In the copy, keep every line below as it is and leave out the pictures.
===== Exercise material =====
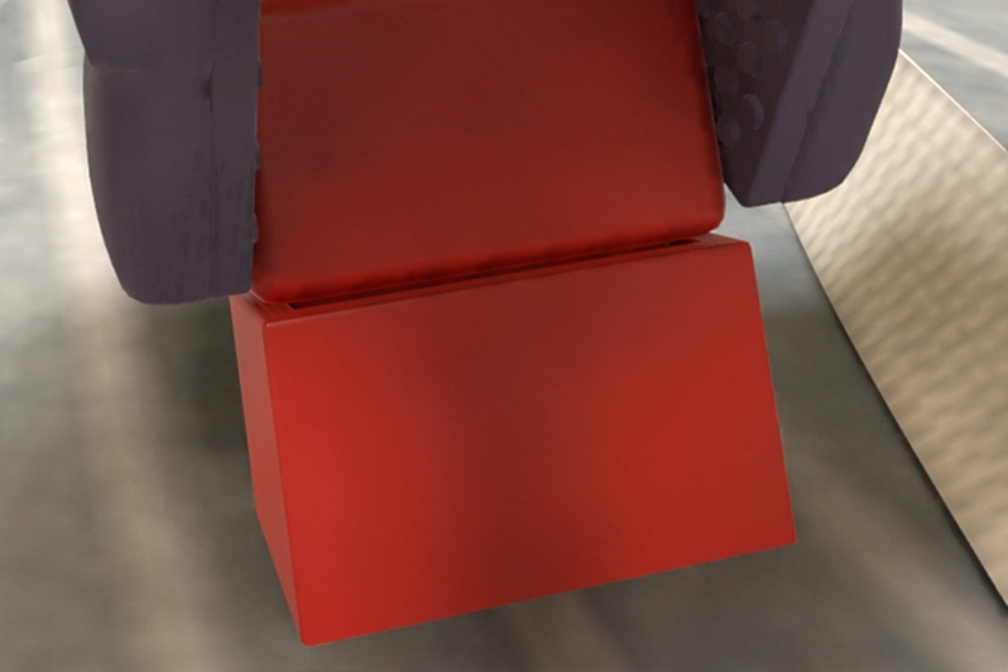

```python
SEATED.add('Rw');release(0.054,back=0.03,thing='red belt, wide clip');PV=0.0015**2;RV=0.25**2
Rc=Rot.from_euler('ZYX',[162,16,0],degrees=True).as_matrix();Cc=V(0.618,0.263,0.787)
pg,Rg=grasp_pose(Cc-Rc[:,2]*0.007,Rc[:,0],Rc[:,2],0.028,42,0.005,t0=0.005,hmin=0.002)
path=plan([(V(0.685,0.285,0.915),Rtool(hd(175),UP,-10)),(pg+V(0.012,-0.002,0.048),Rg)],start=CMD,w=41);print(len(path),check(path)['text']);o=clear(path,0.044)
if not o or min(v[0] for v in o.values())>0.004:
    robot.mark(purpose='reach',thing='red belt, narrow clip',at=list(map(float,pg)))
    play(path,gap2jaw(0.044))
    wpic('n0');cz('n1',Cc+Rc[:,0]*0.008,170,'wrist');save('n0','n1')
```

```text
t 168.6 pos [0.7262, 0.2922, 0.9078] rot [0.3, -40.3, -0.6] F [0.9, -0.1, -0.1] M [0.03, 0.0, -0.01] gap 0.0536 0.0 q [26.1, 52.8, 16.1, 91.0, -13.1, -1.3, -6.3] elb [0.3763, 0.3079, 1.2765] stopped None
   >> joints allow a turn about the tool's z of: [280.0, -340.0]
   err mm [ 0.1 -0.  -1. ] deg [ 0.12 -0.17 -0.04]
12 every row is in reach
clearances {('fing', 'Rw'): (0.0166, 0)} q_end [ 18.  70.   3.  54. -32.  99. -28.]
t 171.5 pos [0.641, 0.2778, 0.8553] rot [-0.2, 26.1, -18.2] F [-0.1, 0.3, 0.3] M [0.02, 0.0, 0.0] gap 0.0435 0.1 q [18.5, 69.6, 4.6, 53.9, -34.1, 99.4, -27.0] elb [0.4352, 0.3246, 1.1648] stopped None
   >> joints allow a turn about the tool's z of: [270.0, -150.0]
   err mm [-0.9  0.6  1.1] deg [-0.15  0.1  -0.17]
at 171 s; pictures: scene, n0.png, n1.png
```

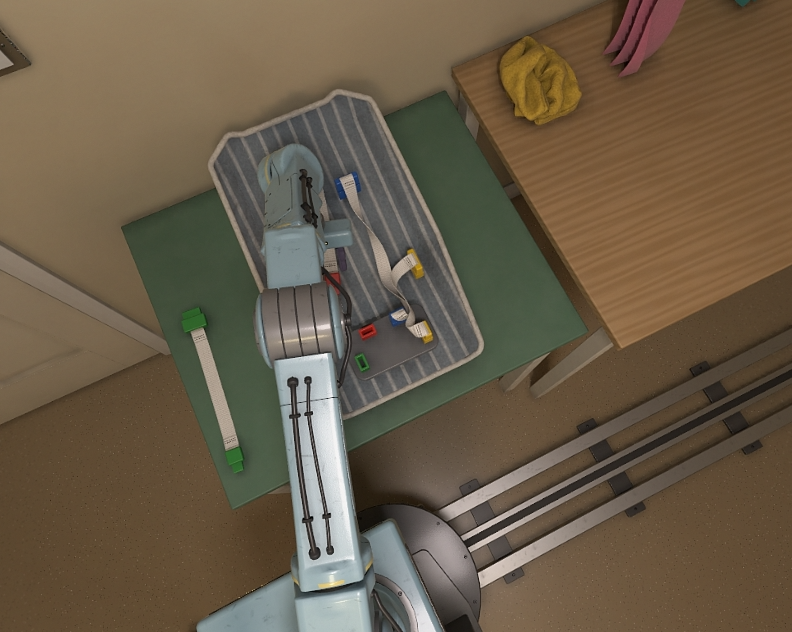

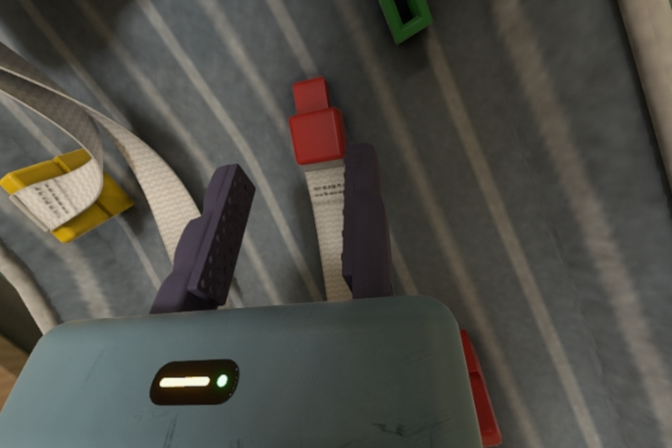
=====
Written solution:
```python
SEATED.add('Rw');release(0.054,back=0.03,thing='red belt, wide clip');PV=0.0015**2;RV=0.25**2
Rc=Rot.from_euler('ZYX',[162,16,0],degrees=True).as_matrix();Cc=V(0.618,0.263,0.787)
pg,Rg=grasp_pose(Cc-Rc[:,2]*0.007,Rc[:,0],Rc[:,2],0.028,42,0.005,t0=0.005,hmin=0.002)
path=plan([(V(0.685,0.285,0.915),Rtool(hd(175),UP,-10)),(pg+V(0.012,-0.002,0.048),Rg)],start=CMD,w=41);print(len(path),check(path)['text']);o=clear(path,0.044)
if not o or min(v[0] for v in o.values())>0.004:
    robot.mark(purpose='reach',thing='red belt, narrow clip',at=list(map(float,pg)))
    play(path,gap2jaw(0.044))
    wpic('n0');cz('n1',Cc+Rc[:,0]*0.008,170,'wrist');save('n0','n1')
```

```text
t 168.6 pos [0.7262, 0.2922, 0.9078] rot [0.3, -40.3, -0.6] F [0.9, -0.1, -0.1] M [0.03, 0.0, -0.01] gap 0.0536 0.0 q [26.1, 52.8, 16.1, 91.0, -13.1, -1.3, -6.3] elb [0.3763, 0.3079, 1.2765] stopped None
   >> joints allow a turn about the tool's z of: [280.0, -340.0]
   err mm [ 0.1 -0.  -1. ] deg [ 0.12 -0.17 -0.04]
12 every row is in reach
clearances {('fing', 'Rw'): (0.0166, 0)} q_end [ 18.  70.   3.  54. -32.  99. -28.]
t 171.5 pos [0.641, 0.2778, 0.8553] rot [-0.2, 26.1, -18.2] F [-0.1, 0.3, 0.3] M [0.02, 0.0, 0.0] gap 0.0435 0.1 q [18.5, 69.6, 4.6, 53.9, -34.1, 99.4, -27.0] elb [0.4352, 0.3246, 1.1648] stopped None
   >> joints allow a turn about the tool's z of: [270.0, -150.0]
   err mm [-0.9  0.6  1.1] deg [-0.15  0.1  -0.17]
at 171 s; pictures: scene, n0.png, n1.png
```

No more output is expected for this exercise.